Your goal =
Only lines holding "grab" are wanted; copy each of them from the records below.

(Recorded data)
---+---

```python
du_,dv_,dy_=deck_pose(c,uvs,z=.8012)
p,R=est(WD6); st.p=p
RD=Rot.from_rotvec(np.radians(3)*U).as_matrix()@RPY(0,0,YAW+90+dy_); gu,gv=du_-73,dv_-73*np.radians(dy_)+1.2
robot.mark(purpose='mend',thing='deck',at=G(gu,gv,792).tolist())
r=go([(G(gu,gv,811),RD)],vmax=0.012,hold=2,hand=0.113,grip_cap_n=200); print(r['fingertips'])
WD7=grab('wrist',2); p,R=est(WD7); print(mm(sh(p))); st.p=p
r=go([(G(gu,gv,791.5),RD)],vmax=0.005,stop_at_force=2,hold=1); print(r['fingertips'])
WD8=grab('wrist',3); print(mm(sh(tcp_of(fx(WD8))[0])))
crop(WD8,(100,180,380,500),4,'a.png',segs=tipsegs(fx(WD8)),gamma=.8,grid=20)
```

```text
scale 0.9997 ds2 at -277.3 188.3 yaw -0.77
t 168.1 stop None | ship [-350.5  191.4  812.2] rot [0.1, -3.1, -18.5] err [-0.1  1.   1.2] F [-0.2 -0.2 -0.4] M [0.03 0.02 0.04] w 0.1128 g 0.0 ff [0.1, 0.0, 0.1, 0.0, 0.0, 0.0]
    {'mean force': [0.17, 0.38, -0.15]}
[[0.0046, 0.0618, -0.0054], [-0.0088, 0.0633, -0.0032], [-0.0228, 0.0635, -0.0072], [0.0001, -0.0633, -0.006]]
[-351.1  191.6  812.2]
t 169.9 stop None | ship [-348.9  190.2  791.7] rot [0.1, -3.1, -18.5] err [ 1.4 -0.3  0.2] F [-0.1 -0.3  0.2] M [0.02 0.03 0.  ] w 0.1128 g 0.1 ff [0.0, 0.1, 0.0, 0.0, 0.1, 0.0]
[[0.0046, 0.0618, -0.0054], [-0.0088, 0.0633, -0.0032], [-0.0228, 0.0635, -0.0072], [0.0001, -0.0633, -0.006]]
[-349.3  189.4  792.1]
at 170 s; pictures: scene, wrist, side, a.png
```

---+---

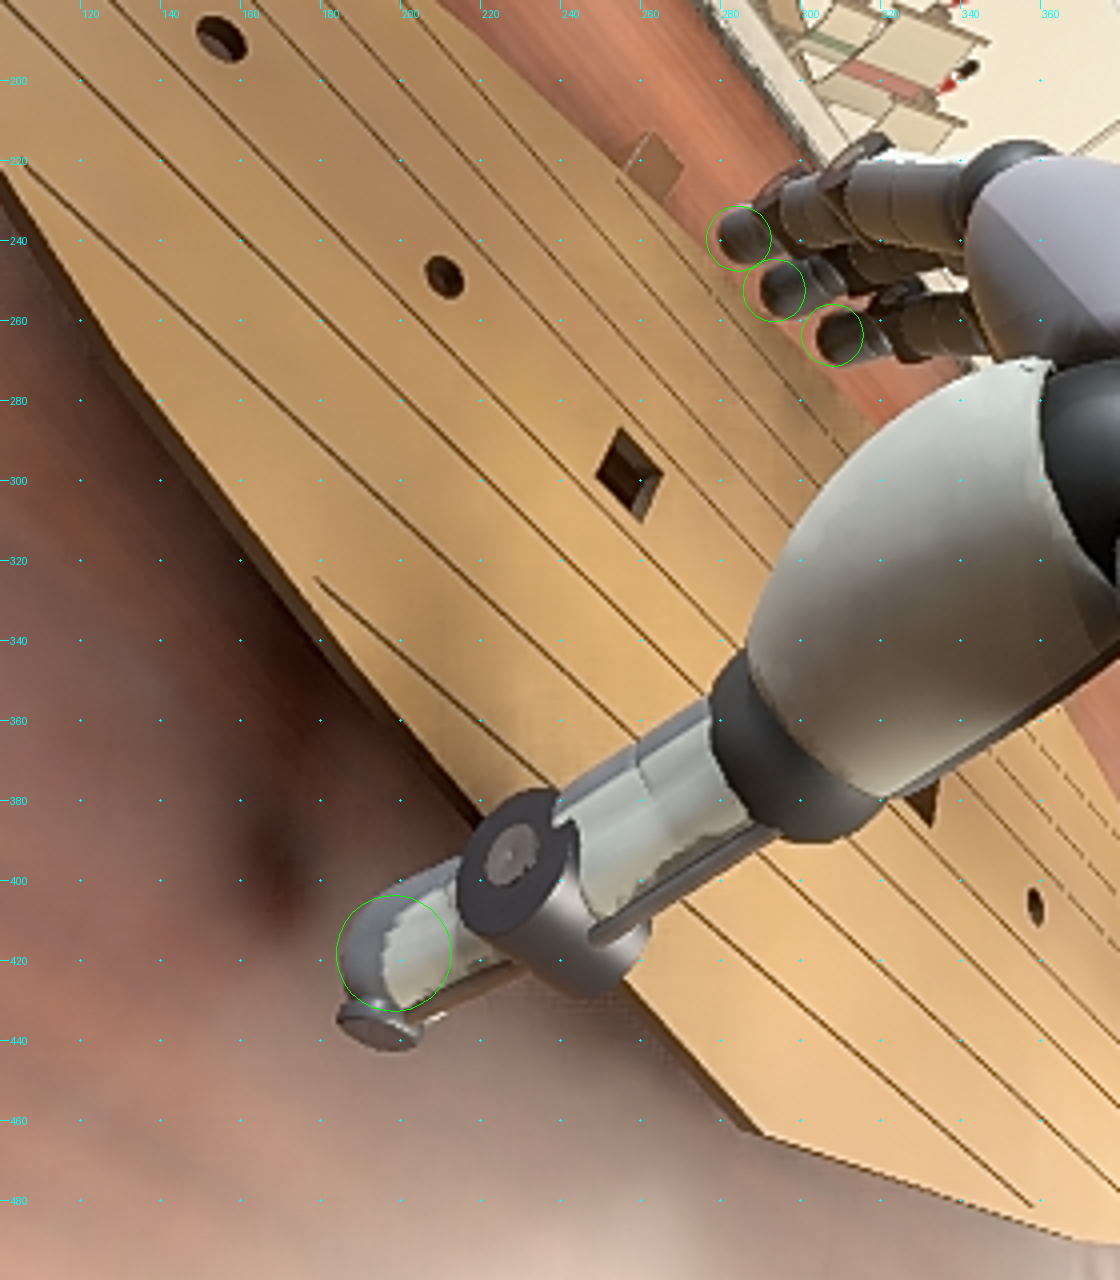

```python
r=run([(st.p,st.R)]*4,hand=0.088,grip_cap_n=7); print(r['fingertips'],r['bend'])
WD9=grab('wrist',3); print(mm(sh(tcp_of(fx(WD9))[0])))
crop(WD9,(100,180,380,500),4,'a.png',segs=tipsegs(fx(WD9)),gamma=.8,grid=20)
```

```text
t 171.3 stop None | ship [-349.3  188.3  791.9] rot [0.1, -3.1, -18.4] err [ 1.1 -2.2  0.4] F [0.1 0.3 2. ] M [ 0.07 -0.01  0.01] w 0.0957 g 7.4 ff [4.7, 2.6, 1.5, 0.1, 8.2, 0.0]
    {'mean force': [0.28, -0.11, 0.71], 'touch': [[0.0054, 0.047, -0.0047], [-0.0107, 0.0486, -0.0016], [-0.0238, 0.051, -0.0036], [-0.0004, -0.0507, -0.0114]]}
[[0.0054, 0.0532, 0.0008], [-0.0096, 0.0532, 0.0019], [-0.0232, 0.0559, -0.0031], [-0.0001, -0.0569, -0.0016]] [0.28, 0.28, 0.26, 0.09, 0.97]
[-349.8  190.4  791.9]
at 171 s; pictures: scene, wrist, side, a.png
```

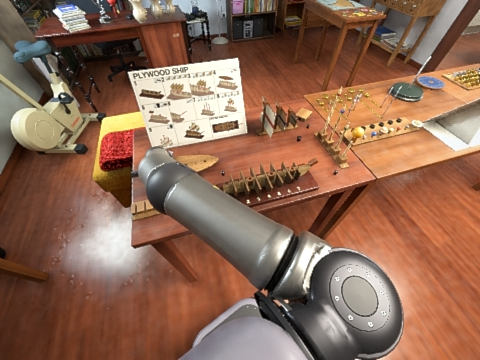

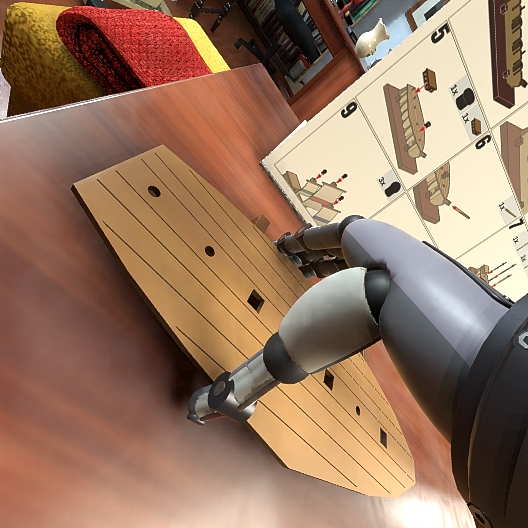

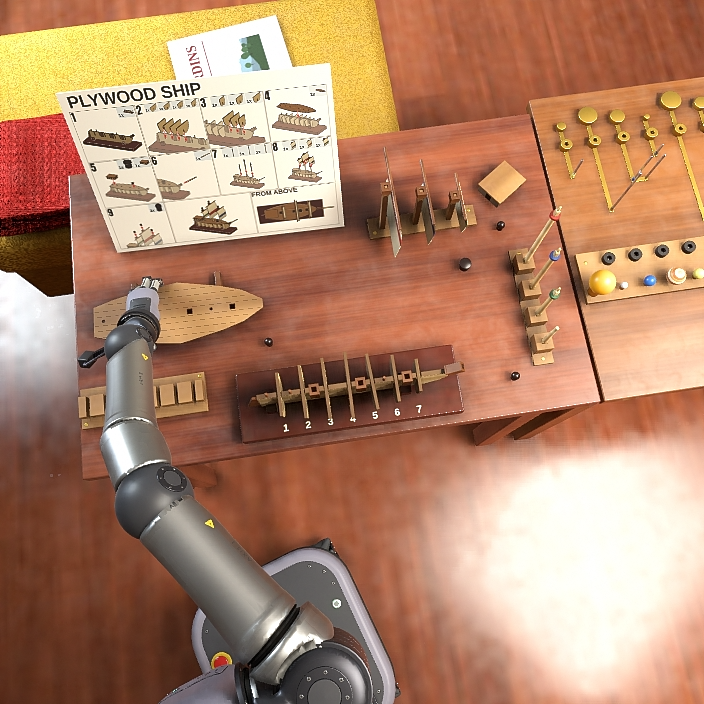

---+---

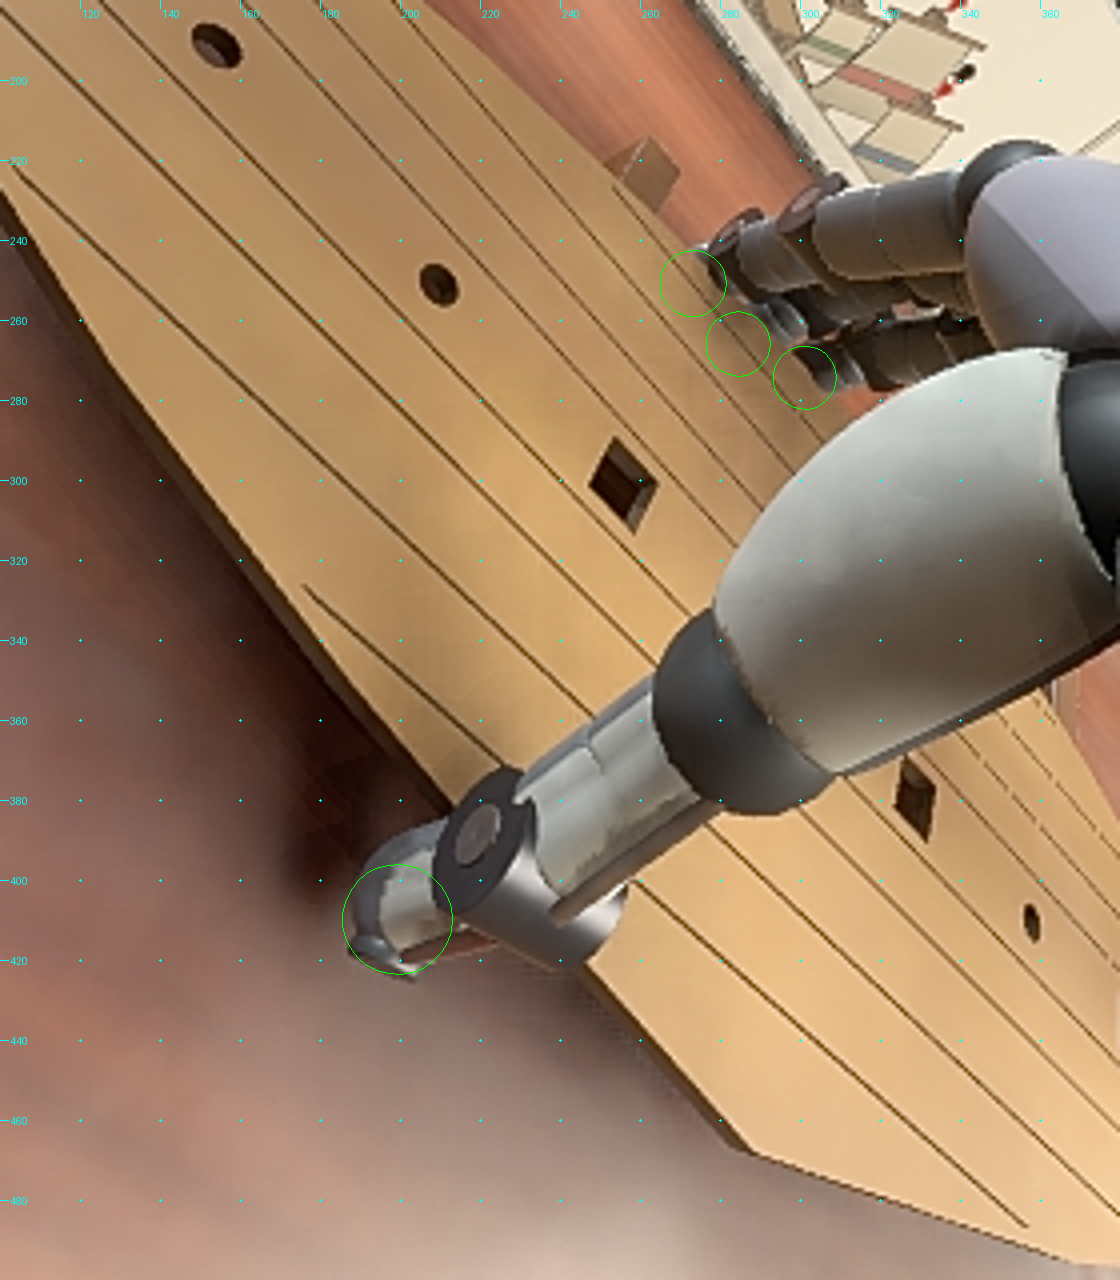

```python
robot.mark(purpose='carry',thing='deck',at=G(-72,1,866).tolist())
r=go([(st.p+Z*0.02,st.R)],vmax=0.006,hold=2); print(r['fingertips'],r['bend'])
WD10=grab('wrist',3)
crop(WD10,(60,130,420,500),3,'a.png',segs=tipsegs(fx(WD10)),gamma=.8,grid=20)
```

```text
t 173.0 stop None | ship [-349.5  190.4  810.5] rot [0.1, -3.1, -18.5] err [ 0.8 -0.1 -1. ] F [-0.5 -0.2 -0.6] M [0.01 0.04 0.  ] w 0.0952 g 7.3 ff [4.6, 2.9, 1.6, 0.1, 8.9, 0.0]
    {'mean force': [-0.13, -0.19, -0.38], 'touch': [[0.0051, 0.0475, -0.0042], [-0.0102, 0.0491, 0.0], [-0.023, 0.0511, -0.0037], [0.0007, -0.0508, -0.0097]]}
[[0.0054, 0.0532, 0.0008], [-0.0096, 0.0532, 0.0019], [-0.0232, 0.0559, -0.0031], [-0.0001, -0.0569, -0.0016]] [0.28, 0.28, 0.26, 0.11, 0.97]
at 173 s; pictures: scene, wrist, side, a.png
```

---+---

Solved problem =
WD7=grab('wrist',2); p,R=est(WD7); print(mm(sh(p))); st.p=p
WD8=grab('wrist',3); print(mm(sh(tcp_of(fx(WD8))[0])))
WD9=grab('wrist',3); print(mm(sh(tcp_of(fx(WD9))[0])))
WD10=grab('wrist',3)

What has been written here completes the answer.